Hit and Run | страница 33



‘And yesterday?’ Shap said.

‘Got up late.’

‘After ten?’

‘More like two.’

‘Long sleep.’

‘Clear conscience.’ The man was practically sneering. Butchers felt like decking him. He turned to Gleason; he was a long drink of water, not an ounce of fat on him. ‘And you, Mr Gleason?’

Gleason nodded. ‘Yeah.’

‘Yeah, what?’

Gleason glanced at him, eyelids flickering. ‘I was here, we were both here.’

‘Thing is, someone saw you Tuesday morning. Not long after nine. On the waste ground off Dunham Lane,’ Butchers told him.

‘Can’t have.’ Stone was dismissive.

‘So, you don’t know anything about the theft of a Mercedes or the accident which led to the death of a young girl yesterday?’ Butchers couldn’t disguise his irritation.

‘Oh, yeah. Saw it on the news.’ Stone looked from Butchers to Shap. ‘Tragic,’ he said, his voice laden with sarcasm. ‘Well tragic.’ He gave a slow smile. ‘Hanging’s too good for ‘em.’

Four and a half miles away, at the police station, Janine was finishing a call ordering flowers for the Chinleys. As she replaced the receiver, the phone rang afresh.

‘Janine? Richard. Lee Stone. Guess what he works as?’

‘Interior designer? Hypnotherapist?’

‘Bouncer,’ he told her. ‘At the Topcat Club. Harper reckons he’s good on the door.’

She felt her scalp tighten and a tickling in her wrists. ‘Is he now?’ She ended the call and got straight onto Butchers. ‘You seen Mr Stone?’

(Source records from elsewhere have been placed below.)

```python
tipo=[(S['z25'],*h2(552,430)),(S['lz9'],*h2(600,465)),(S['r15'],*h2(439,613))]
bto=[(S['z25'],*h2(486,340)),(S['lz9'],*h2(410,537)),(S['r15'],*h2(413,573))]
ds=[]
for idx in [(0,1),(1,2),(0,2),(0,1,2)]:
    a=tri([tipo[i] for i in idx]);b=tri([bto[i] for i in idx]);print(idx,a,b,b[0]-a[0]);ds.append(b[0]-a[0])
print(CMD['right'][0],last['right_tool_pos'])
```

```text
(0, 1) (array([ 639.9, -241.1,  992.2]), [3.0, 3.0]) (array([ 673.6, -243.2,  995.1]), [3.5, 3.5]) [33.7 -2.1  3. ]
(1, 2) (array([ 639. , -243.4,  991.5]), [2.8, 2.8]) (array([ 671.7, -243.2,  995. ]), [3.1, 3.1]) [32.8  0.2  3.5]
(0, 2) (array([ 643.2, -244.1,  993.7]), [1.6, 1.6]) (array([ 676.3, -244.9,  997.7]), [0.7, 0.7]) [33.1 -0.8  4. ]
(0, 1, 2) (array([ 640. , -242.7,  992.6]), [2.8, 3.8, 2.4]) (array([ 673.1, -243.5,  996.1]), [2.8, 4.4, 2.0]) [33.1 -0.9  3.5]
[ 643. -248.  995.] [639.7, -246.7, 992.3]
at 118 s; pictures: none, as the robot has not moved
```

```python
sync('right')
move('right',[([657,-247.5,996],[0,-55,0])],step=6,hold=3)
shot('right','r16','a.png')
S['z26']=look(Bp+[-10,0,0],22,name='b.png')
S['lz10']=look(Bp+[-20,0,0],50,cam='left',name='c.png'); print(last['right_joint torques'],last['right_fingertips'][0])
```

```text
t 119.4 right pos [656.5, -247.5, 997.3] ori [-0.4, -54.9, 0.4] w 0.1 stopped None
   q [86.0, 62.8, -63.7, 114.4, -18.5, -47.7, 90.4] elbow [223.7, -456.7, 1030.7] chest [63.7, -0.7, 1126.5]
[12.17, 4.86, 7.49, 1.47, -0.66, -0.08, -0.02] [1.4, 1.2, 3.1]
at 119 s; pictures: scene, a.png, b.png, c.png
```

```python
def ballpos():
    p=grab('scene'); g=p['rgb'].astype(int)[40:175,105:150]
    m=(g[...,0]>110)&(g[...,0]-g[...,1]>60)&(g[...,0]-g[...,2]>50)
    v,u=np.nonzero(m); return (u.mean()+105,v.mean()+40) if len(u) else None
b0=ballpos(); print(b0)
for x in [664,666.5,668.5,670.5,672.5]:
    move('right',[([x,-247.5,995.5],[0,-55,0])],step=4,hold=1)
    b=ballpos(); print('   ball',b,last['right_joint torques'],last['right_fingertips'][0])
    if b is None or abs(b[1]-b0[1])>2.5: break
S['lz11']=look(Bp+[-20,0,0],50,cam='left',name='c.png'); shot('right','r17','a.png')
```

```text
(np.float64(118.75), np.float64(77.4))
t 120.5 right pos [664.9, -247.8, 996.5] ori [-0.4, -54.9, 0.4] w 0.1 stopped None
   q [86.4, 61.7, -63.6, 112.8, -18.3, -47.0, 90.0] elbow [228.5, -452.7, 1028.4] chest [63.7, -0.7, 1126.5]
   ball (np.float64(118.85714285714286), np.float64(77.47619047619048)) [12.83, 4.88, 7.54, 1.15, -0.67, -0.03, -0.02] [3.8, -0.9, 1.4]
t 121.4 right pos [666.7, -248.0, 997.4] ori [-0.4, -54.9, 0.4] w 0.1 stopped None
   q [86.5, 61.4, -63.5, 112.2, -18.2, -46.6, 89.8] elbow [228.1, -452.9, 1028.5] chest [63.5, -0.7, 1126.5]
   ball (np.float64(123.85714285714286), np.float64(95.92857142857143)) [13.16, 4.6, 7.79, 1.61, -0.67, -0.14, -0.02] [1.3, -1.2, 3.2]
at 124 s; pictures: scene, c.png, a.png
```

‘Just left him, boss. Him and Gleason covering for each other. Stone’s an arrogant prat.’

Janine told him about the connection between Stone and the club. ‘I want you to get back there, bring them in. Time we had a proper chat.’

‘Pleasure,’ she could hear a note of gloating in Butchers’ voice. ‘Just made my morning, boss.’

Chapter Seven

Marta had barely slept, a dull ache in the centre of her, a sick fear about Rosa. It could happen to her… She imagined Rosa’s family receiving the news. Terrible news from the UK. Rosa’s family had been farmers for generations, working the same acreage on the central plains. Raising pigs, growing cabbages and potatoes. If things had been tough under communism they had been even worse in the wrench of change to a free market economy.

‘We tried to sell some land,’ Rosa had told Marta. ‘But no one was interested. My father thought he had a jewel, a crock of gold but it was like trying to sell shit to a bishop. The prices fell so low that it wasn’t worth driving the pigs to market. They cost more to feed than he could sell them for. Yet people were still hungry. ‘People have to eat,’ he used to yell. I almost felt sorry for him.’ Rosa hated her father; she often called him the swine, the pig. He’d been a rough bully who had played the tyrant in his home and had few friends even among the other farmers.